Looking at Sabrina’s expression now, Ford-Griffin should be grateful there were no lethal weapons within reach of the booth. Akiko looked torn between indignation on Freddy’s behalf and alarm at the brewing thundercloud across from her.
A new group of people thankfully entered the pub then—judging by the glimpses of leotards under leggings and hoodies, it was the cast from The Festival of Masks—and the noise cranked up to the approximate level of monster-truck rally.
Freddy took a second to ensure that none of the turbulence in her mind leaked into her expression or words. “Put the claws away, kids. That was a short, sharp dose of painful accuracy. I have cashed in on the Carlton name and we all know it.”
And he’d made a direct hit with the rest of it.
“You’ve also worked your tail off. What a fucking twat.” Sabrina drummed her nails on the table and glowered over Freddy’s head.
“Who is he?” Akiko asked curiously.
“J. Ford-Griffin. The critic for the Westminster Post.” Freddy played with the rose in the glass on the table. She usually found flowers very soothing. Flowers and books: her happy places. “He’s the guy who presents all the arts programmes on TV. Expert in the history of theatre. You know. Short-haired Lucius Malfoy. Tall. Sarcastic. Ice-blond hair. Ice in general.”
Illumination dawned on Akiko’s face. She was an art history professor, she’d have seen him before; he produced multiple shows on all aspects of the arts. “Oh—yes, I met him when he was filming a documentary at the British Museum. He’s very...um...” Akiko always liked to pick out the best qualities in anyone she met. She was struggling. “Learned. I believe he has a PhD.”
“And a mind like a snake.” Sabrina made no attempt to speak quietly, so all gratitude to the boisterous dancers at the bar. “He was on the show once, and I had to interview him. Any question he didn’t feel like answering, he twisted to suit himself, and I ended up looking like I had no idea what I was talking about.” Sabrina looked peevish at the memory, although Freddy found it hard to imagine her sister ever feeling discomposed on camera. She’d never had a stupid professional stumble like Freddy had made tonight. “And,” Sabs finished ominously, “as we can see, he’s a mate of Nick Davenport’s.” She would probably use the same tone if she’d said, “And he likes to knock down old ladies in the supermarket.”

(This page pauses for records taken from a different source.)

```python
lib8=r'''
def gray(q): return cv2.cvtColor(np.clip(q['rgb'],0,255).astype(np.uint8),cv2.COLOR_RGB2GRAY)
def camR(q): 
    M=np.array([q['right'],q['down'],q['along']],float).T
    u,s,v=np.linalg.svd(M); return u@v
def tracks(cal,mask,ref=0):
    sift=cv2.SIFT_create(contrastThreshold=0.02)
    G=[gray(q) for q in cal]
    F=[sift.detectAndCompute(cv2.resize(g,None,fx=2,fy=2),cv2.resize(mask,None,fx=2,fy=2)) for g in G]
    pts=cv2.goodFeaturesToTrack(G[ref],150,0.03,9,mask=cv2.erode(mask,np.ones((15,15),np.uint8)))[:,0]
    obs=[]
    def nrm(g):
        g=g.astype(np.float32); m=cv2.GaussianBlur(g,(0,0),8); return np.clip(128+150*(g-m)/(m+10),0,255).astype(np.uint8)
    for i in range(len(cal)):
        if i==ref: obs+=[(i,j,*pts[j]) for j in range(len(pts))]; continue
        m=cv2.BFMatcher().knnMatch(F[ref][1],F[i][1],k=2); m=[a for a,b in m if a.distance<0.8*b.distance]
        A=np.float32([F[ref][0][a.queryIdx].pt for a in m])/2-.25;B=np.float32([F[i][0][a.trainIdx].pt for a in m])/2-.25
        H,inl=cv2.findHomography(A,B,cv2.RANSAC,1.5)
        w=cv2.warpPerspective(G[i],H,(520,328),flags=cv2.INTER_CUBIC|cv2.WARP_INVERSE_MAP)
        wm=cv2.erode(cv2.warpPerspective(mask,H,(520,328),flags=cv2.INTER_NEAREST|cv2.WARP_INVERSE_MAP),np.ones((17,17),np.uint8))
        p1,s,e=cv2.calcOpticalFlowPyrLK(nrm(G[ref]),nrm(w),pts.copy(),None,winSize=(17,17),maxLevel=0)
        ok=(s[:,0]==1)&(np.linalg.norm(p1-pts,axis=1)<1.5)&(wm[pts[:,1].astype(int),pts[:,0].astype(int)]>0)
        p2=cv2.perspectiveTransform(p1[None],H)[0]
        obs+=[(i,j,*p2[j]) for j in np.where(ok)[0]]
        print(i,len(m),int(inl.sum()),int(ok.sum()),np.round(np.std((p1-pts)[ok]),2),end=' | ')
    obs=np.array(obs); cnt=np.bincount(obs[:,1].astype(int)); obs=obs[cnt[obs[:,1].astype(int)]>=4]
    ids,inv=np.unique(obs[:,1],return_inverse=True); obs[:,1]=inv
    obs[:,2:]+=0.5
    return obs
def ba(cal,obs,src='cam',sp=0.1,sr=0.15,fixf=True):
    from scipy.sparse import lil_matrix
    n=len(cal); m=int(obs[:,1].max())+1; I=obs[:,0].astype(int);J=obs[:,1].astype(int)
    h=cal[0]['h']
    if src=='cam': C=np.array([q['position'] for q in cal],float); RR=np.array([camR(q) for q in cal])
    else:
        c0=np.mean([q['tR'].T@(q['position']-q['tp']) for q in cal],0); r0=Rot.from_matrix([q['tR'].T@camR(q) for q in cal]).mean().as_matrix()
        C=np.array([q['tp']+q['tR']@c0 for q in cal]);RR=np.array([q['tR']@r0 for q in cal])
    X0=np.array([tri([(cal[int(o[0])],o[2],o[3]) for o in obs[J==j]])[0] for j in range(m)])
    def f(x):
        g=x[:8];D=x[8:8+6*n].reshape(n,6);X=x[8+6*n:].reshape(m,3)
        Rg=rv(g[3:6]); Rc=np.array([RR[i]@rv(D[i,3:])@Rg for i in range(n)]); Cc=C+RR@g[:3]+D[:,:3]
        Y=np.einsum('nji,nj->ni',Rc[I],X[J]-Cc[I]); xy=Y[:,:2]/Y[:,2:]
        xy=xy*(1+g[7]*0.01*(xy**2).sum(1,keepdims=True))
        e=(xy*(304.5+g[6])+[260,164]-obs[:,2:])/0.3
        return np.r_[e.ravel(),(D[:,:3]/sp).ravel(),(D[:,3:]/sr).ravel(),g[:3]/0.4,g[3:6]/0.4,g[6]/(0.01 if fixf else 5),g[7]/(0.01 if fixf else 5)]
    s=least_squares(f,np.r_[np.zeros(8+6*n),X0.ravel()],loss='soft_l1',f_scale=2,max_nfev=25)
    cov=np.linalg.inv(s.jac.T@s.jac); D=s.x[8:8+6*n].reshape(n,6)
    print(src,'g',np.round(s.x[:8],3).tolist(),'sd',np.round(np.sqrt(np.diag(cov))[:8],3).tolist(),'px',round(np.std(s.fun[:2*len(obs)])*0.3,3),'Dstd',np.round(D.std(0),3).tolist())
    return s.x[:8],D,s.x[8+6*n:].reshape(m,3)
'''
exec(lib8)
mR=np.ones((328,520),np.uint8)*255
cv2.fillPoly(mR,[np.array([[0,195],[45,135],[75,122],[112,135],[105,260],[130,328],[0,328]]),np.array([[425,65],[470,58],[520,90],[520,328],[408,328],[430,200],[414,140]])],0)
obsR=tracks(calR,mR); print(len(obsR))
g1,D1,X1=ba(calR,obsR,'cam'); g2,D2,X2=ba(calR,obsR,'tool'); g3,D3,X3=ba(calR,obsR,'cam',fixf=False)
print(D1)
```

On the charge of being uncooperative in interviews, Freddy didn’t entirely blame Ford-Griffin. As much as she loved Sabrina and obviously supported her career—go team—she still had haunting memories of the one time she’d had to do a talk show interview. Incidentally, with Nick Davenport. Who was a right nosy bastard beneath the slick veneer. He’d tried to suggest she was the latest Other Woman in a co-star’s train wreck of a marriage. Not likely.
A spark of amusement returned as her sister visibly simmered. “I see inter-show relations are as cordial as ever.”